To be honest, I kind of feel like it would work fine to keep the existing triggers as they are for the player's fortress more-or-less and just treat the other settlements in terms of the rough wealth they've generated over time and their population size. Then there could be a larger world with complicated large-scale stories playing out and the player fortress would fit elegantly into it in a way that preserves the lovely quality of the early game. I think giving a kind of "manual threat slider" in the settings is great too, as long as the game has any sense in the background of a "sliding threat scale," just because that gives another fun way to play the game, experimenting with the different threat settings or designing little "scenarios" you want to play out. If you're treating the other settlements similarly to the "old school" trigger model, it kind of implies that every town has a "threat level," so artificially lowering or raising any town's threat level (including the player's) doesn't seem too weird still from the perspective of the game design.

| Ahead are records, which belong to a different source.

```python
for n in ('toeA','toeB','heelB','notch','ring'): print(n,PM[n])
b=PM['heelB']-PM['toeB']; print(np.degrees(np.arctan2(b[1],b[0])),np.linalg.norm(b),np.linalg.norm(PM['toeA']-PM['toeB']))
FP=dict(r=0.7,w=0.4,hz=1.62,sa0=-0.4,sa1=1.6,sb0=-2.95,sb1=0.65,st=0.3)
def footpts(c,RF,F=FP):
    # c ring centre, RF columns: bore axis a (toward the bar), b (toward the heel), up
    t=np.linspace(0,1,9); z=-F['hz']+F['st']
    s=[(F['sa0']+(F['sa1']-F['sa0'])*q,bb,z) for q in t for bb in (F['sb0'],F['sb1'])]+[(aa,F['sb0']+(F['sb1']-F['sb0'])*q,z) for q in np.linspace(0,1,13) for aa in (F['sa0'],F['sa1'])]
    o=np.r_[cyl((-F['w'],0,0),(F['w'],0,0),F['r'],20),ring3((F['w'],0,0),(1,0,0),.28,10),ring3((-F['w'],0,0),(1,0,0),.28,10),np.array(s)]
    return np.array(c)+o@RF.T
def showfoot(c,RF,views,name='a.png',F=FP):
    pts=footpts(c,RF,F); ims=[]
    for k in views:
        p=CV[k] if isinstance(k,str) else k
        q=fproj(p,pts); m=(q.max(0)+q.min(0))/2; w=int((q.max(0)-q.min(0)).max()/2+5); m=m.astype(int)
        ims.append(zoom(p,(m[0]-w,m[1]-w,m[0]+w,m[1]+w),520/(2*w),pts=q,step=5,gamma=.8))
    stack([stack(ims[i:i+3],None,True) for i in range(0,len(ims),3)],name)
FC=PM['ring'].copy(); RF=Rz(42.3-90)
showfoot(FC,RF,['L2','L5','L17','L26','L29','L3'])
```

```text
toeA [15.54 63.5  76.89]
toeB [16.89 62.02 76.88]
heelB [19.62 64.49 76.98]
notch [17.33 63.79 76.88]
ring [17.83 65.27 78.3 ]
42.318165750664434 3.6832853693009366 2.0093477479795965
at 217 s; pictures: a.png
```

I guess, at the same time tough too, I don't necessarily think the triggers are the be-all-end-all of this kind of design for sure or something, I just do think they work quite well, specifically basing the threat level off of generated and exported wealth. That approach is nice in that it's worked into the game everywhere on a variety of levels, how you approach it has to do with your holistic sense of what your fortress is all about that time instead of just like "what the game thinks you should do" or whatever, and it's never exactly the same problem twice. Probably any system with those properties would be at least as good, if it turns out that other things about the larger-scale simulation fit in too awkwardly with the generated-and-exported-wealth-leads-to-threat approach. Wealth is nice because it's a number you can just kind of attach to everything freely and the player will accept it to some extent, because it has to do with how much things are worth in the
dwarves' world, so although we would expect e.g. gold to be valuable it's fine and even desirable to some extent to surprise the player here and there with how valuable something might be or not, so you can base your idea of the worth of everything largely on other concerns then seeming credible to the player. It's nice to have some idea that you can work into the game everywhere where the player won't have too strong a set of fixed ideas about how the thing should be. I'm trying to think of other aspects of the game that are similar, but population and created artifacts and so on, while similarly abstract in scope, are much less under the player's control. There's the biome of course, but even that is a part of your thoughts about how you will generate wealth, because it determines the medium upon which you'll do this.